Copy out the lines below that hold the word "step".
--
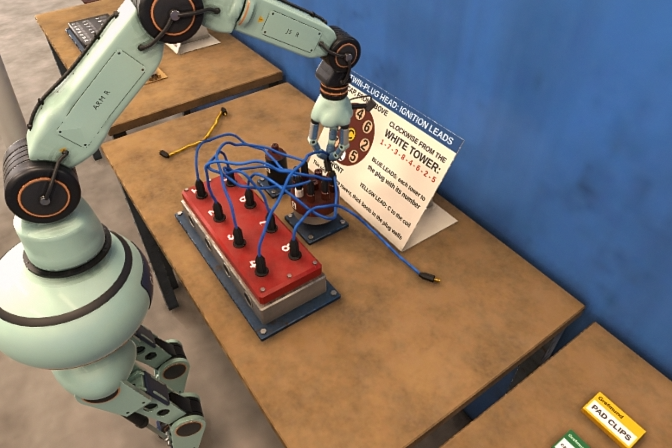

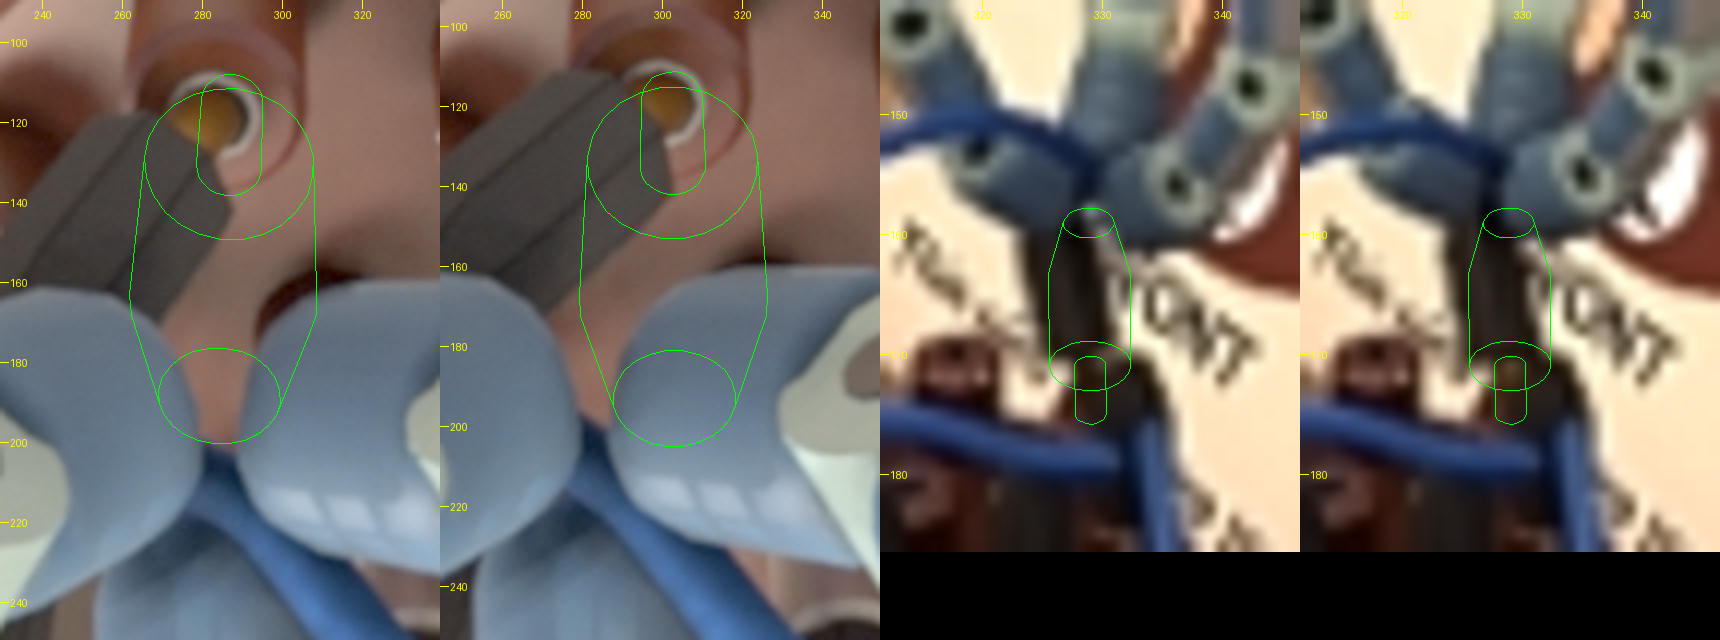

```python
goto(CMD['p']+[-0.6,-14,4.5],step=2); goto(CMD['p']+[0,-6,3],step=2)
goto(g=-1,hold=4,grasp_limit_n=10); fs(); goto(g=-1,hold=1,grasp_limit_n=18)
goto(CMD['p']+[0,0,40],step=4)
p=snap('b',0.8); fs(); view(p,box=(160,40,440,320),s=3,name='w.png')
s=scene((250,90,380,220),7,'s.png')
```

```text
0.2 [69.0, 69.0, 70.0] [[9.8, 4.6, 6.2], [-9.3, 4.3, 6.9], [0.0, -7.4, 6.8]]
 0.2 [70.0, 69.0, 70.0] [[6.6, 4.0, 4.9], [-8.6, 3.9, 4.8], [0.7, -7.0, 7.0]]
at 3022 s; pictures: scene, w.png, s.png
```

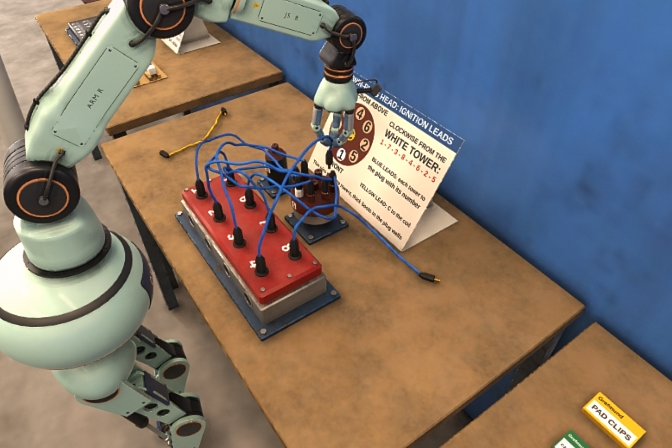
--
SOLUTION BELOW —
goto(CMD['p']+[-0.6,-14,4.5],step=2); goto(CMD['p']+[0,-6,3],step=2)
goto(CMD['p']+[0,0,40],step=4)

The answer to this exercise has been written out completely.